Met opener en tevens eerste single van het album Immersion geeft de band direct een geweldig visitekaartje af. Het eerste dat opvalt is de fenomenale strot van zanger Yann Ligner. Wat kan deze kerel goed zingen! Het is daarbij prettig dat zijn uitspraak vrijwel accentloos is. Het nummer ontpopt zich tot een heerlijk bombastisch stuk met zware gitaren en bijzonder sfeervol toetsenwerk. Het instrumentale tussenstuk tegen het einde blaast je echt van je stoel. Prog met ballen.
Daar waar het vorige album nog behoorlijk volgepropt zat, is dit album veel meer in balans. De intensiteit is gebleven, maar deze wordt veel meer veroorzaakt door sterke melodieën. Het liedje krijgt alle voorrang en dat pakt erg goed uit. Het is zeker niet zo dat de band soft is geworden, de gitaren krijgen nog steeds heel veel ruimte en bij tijd en wijlen gaat het zestal behoorlijk los.

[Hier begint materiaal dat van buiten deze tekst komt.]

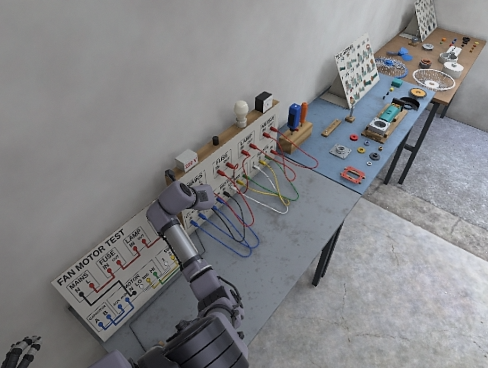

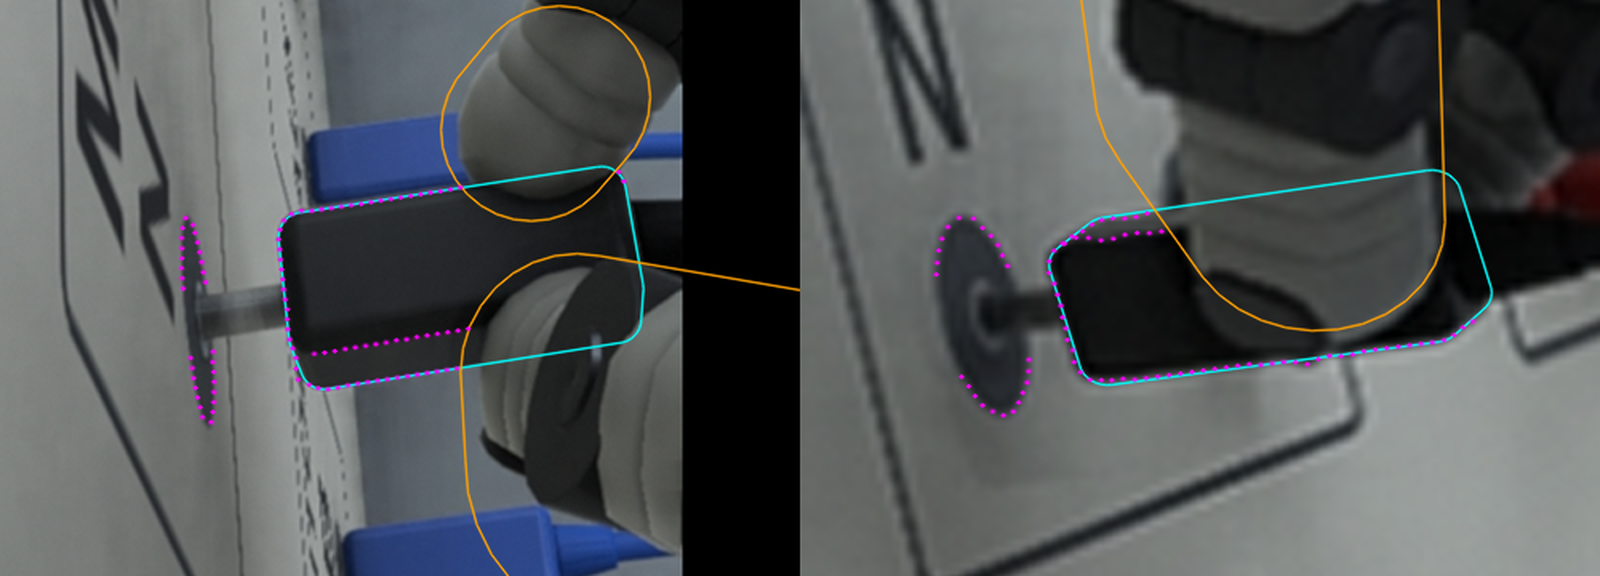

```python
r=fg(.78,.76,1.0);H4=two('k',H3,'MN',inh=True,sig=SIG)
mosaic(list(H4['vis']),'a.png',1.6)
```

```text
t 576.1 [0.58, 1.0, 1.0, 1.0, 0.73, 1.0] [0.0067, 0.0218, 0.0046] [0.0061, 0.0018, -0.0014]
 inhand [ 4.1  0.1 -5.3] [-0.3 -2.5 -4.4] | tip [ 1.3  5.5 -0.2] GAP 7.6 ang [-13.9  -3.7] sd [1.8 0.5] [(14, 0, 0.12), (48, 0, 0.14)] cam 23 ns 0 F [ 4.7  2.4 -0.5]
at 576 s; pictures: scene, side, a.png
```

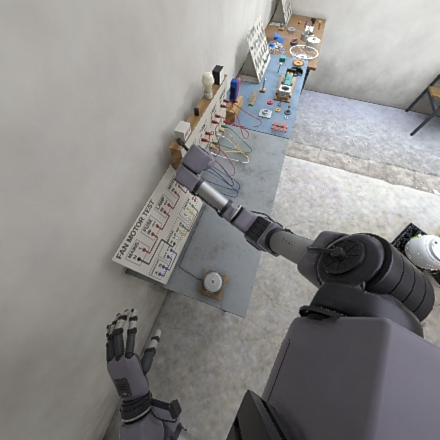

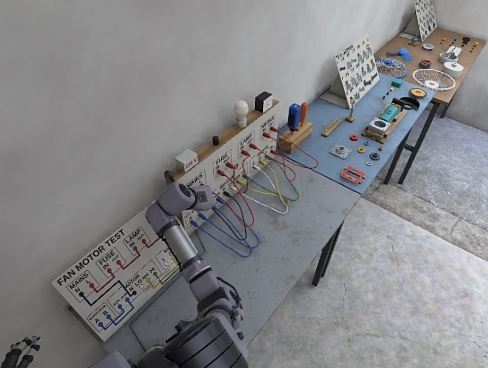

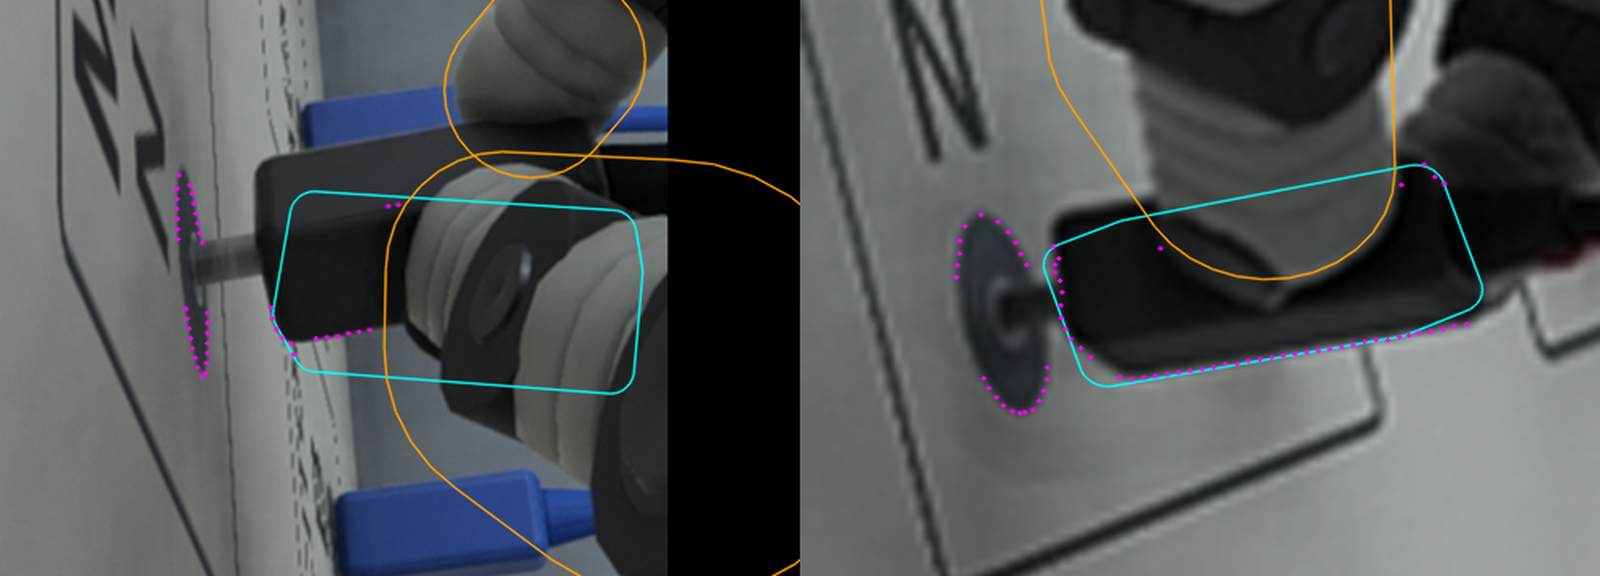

Neem een nummer als The Last Experience waarin de riffs uit je speakers knallen en de intensiteit enorm wordt opgevoerd.
Persoonlijk ben ik meer onder de indruk van nummers als het eerder genoemde Immersion, Grim Dance en het melodieuse Nebulous. Ook hier is de zang van Yann Ligner weer fantastisch. Ik zou deze man graag eens live aan het werk horen. Qua muzikale stijl moet ik denken aan bands als Katatonia, Sieges Even en in mindere mate Threshold. Wat ik mis is af en toe een langgerekte melodische gitaarsolo, die tref je op het album niet aan, terwijl het naar mijn mening de muziek nog meer zou verrijken.
Een tijdje geleden stelde ik de “De progwereld tien voor tijdens het sporten” op. Het hier besproken album zou ik er zo tussen kunnen zetten. Door de constante drive die in de muziek zit, zou je er heerlijk op kunnen sporten. Ik ben erg benieuwd hoe deze band zich verder zal ontwikkelen. Dit smaakt naar meer, maar van mij mag het nog rustiger en nog melodieuzer. We wachten het af.